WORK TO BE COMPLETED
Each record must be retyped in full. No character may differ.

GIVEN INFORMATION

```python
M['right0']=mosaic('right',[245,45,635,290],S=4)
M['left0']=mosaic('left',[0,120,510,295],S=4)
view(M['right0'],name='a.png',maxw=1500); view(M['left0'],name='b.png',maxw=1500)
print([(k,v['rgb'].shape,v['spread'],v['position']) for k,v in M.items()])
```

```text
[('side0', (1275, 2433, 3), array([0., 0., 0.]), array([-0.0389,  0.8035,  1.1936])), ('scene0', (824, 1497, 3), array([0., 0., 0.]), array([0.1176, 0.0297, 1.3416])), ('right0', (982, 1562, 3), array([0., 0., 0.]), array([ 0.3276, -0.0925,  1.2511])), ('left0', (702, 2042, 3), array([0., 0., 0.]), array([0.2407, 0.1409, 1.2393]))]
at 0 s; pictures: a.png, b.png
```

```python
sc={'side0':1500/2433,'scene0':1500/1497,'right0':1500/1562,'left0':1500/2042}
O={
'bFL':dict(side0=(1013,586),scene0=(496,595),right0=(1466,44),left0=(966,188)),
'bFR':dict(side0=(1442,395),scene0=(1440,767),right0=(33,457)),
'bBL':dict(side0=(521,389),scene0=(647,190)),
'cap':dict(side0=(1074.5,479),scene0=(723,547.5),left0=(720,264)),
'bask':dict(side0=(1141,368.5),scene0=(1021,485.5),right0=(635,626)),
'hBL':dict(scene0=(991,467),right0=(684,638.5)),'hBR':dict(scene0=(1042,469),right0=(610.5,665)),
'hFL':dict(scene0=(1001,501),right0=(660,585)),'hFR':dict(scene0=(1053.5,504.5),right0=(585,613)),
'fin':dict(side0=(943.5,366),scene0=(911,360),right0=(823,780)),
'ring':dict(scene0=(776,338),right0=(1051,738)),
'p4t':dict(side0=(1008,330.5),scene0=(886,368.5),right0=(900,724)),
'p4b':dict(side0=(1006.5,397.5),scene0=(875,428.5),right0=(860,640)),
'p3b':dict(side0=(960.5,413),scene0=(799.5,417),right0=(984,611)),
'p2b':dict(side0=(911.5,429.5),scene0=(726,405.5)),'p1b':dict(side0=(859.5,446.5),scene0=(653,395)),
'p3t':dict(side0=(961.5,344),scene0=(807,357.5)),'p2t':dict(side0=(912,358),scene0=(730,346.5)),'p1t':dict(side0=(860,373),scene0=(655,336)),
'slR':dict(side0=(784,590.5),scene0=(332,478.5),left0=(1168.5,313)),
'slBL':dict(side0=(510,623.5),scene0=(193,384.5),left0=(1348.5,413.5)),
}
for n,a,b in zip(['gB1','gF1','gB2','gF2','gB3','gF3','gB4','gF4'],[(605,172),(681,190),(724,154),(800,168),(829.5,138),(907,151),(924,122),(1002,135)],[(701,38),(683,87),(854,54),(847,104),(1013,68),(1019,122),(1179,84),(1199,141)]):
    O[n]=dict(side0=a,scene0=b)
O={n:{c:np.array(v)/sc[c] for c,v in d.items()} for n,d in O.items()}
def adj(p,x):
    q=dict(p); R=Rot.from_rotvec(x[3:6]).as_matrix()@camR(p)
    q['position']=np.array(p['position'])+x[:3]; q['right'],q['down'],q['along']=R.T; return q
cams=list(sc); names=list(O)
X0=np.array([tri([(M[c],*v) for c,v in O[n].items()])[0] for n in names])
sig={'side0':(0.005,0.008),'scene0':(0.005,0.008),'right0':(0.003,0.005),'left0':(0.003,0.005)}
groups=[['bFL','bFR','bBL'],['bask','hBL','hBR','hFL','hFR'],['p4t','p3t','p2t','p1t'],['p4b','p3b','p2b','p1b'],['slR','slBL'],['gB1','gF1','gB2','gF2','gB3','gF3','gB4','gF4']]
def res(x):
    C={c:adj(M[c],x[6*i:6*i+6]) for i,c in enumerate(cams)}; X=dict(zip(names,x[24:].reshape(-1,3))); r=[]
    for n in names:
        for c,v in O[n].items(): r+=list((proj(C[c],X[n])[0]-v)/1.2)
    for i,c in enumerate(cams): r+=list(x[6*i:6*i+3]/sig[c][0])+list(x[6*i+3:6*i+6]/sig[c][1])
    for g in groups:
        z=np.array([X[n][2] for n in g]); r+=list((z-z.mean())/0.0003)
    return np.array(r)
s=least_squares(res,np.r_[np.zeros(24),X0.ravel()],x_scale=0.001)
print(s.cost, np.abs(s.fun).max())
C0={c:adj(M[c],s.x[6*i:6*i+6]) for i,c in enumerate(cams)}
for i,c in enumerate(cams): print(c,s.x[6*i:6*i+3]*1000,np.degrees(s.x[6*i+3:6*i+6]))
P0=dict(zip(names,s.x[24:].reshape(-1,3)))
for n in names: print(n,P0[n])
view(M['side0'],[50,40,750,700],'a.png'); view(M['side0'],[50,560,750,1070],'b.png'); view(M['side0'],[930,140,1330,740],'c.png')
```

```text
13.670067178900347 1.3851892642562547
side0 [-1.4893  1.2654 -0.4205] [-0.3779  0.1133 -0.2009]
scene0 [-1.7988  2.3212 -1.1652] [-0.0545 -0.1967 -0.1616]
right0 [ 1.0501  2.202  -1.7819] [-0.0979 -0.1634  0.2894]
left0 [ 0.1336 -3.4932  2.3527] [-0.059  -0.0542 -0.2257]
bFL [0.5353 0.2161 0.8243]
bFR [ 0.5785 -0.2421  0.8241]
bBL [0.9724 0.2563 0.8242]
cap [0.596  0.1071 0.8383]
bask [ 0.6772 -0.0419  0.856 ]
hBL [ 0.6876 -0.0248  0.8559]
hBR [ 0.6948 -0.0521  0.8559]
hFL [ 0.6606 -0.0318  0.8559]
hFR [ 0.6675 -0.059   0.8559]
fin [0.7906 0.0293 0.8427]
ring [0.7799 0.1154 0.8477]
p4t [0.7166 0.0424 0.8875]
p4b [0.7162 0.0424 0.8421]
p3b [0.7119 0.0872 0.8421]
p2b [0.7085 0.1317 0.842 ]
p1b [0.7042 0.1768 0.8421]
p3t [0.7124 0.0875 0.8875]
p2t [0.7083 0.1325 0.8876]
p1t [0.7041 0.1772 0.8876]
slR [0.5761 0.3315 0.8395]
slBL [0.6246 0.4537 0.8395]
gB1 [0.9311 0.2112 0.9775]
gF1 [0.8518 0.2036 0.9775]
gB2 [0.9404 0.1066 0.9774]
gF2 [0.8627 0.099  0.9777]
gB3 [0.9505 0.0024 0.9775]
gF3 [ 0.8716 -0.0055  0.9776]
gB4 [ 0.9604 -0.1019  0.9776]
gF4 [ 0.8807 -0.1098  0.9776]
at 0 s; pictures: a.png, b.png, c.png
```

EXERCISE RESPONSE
```python
M['right0']=mosaic('right',[245,45,635,290],S=4)
M['left0']=mosaic('left',[0,120,510,295],S=4)
view(M['right0'],name='a.png',maxw=1500); view(M['left0'],name='b.png',maxw=1500)
print([(k,v['rgb'].shape,v['spread'],v['position']) for k,v in M.items()])
```

```text
[('side0', (1275, 2433, 3), array([0., 0., 0.]), array([-0.0389,  0.8035,  1.1936])), ('scene0', (824, 1497, 3), array([0., 0., 0.]), array([0.1176, 0.0297, 1.3416])), ('right0', (982, 1562, 3), array([0., 0., 0.]), array([ 0.3276, -0.0925,  1.2511])), ('left0', (702, 2042, 3), array([0., 0., 0.]), array([0.2407, 0.1409, 1.2393]))]
at 0 s; pictures: a.png, b.png
```

```python
sc={'side0':1500/2433,'scene0':1500/1497,'right0':1500/1562,'left0':1500/2042}
O={
'bFL':dict(side0=(1013,586),scene0=(496,595),right0=(1466,44),left0=(966,188)),
'bFR':dict(side0=(1442,395),scene0=(1440,767),right0=(33,457)),
'bBL':dict(side0=(521,389),scene0=(647,190)),
'cap':dict(side0=(1074.5,479),scene0=(723,547.5),left0=(720,264)),
'bask':dict(side0=(1141,368.5),scene0=(1021,485.5),right0=(635,626)),
'hBL':dict(scene0=(991,467),right0=(684,638.5)),'hBR':dict(scene0=(1042,469),right0=(610.5,665)),
'hFL':dict(scene0=(1001,501),right0=(660,585)),'hFR':dict(scene0=(1053.5,504.5),right0=(585,613)),
'fin':dict(side0=(943.5,366),scene0=(911,360),right0=(823,780)),
'ring':dict(scene0=(776,338),right0=(1051,738)),
'p4t':dict(side0=(1008,330.5),scene0=(886,368.5),right0=(900,724)),
'p4b':dict(side0=(1006.5,397.5),scene0=(875,428.5),right0=(860,640)),
'p3b':dict(side0=(960.5,413),scene0=(799.5,417),right0=(984,611)),
'p2b':dict(side0=(911.5,429.5),scene0=(726,405.5)),'p1b':dict(side0=(859.5,446.5),scene0=(653,395)),
'p3t':dict(side0=(961.5,344),scene0=(807,357.5)),'p2t':dict(side0=(912,358),scene0=(730,346.5)),'p1t':dict(side0=(860,373),scene0=(655,336)),
'slR':dict(side0=(784,590.5),scene0=(332,478.5),left0=(1168.5,313)),
'slBL':dict(side0=(510,623.5),scene0=(193,384.5),left0=(1348.5,413.5)),
}
for n,a,b in zip(['gB1','gF1','gB2','gF2','gB3','gF3','gB4','gF4'],[(605,172),(681,190),(724,154),(800,168),(829.5,138),(907,151),(924,122),(1002,135)],[(701,38),(683,87),(854,54),(847,104),(1013,68),(1019,122),(1179,84),(1199,141)]):
    O[n]=dict(side0=a,scene0=b)
O={n:{c:np.array(v)/sc[c] for c,v in d.items()} for n,d in O.items()}
def adj(p,x):
    q=dict(p); R=Rot.from_rotvec(x[3:6]).as_matrix()@camR(p)
    q['position']=np.array(p['position'])+x[:3]; q['right'],q['down'],q['along']=R.T; return q
cams=list(sc); names=list(O)
X0=np.array([tri([(M[c],*v) for c,v in O[n].items()])[0] for n in names])
sig={'side0':(0.005,0.008),'scene0':(0.005,0.008),'right0':(0.003,0.005),'left0':(0.003,0.005)}
groups=[['bFL','bFR','bBL'],['bask','hBL','hBR','hFL','hFR'],['p4t','p3t','p2t','p1t'],['p4b','p3b','p2b','p1b'],['slR','slBL'],['gB1','gF1','gB2','gF2','gB3','gF3','gB4','gF4']]
def res(x):
    C={c:adj(M[c],x[6*i:6*i+6]) for i,c in enumerate(cams)}; X=dict(zip(names,x[24:].reshape(-1,3))); r=[]
    for n in names:
        for c,v in O[n].items(): r+=list((proj(C[c],X[n])[0]-v)/1.2)
    for i,c in enumerate(cams): r+=list(x[6*i:6*i+3]/sig[c][0])+list(x[6*i+3:6*i+6]/sig[c][1])
    for g in groups:
        z=np.array([X[n][2] for n in g]); r+=list((z-z.mean())/0.0003)
    return np.array(r)
s=least_squares(res,np.r_[np.zeros(24),X0.ravel()],x_scale=0.001)
print(s.cost, np.abs(s.fun).max())
C0={c:adj(M[c],s.x[6*i:6*i+6]) for i,c in enumerate(cams)}
for i,c in enumerate(cams): print(c,s.x[6*i:6*i+3]*1000,np.degrees(s.x[6*i+3:6*i+6]))
P0=dict(zip(names,s.x[24:].reshape(-1,3)))
for n in names: print(n,P0[n])
view(M['side0'],[50,40,750,700],'a.png'); view(M['side0'],[50,560,750,1070],'b.png'); view(M['side0'],[930,140,1330,740],'c.png')
```

```text
13.670067178900347 1.3851892642562547
side0 [-1.4893  1.2654 -0.4205] [-0.3779  0.1133 -0.2009]
scene0 [-1.7988  2.3212 -1.1652] [-0.0545 -0.1967 -0.1616]
right0 [ 1.0501  2.202  -1.7819] [-0.0979 -0.1634  0.2894]
left0 [ 0.1336 -3.4932  2.3527] [-0.059  -0.0542 -0.2257]
bFL [0.5353 0.2161 0.8243]
bFR [ 0.5785 -0.2421  0.8241]
bBL [0.9724 0.2563 0.8242]
cap [0.596  0.1071 0.8383]
bask [ 0.6772 -0.0419  0.856 ]
hBL [ 0.6876 -0.0248  0.8559]
hBR [ 0.6948 -0.0521  0.8559]
hFL [ 0.6606 -0.0318  0.8559]
hFR [ 0.6675 -0.059   0.8559]
fin [0.7906 0.0293 0.8427]
ring [0.7799 0.1154 0.8477]
p4t [0.7166 0.0424 0.8875]
p4b [0.7162 0.0424 0.8421]
p3b [0.7119 0.0872 0.8421]
p2b [0.7085 0.1317 0.842 ]
p1b [0.7042 0.1768 0.8421]
p3t [0.7124 0.0875 0.8875]
p2t [0.7083 0.1325 0.8876]
p1t [0.7041 0.1772 0.8876]
slR [0.5761 0.3315 0.8395]
slBL [0.6246 0.4537 0.8395]
gB1 [0.9311 0.2112 0.9775]
gF1 [0.8518 0.2036 0.9775]
gB2 [0.9404 0.1066 0.9774]
gF2 [0.8627 0.099  0.9777]
gB3 [0.9505 0.0024 0.9775]
gF3 [ 0.8716 -0.0055  0.9776]
gB4 [ 0.9604 -0.1019  0.9776]
gF4 [ 0.8807 -0.1098  0.9776]
at 0 s; pictures: a.png, b.png, c.png
```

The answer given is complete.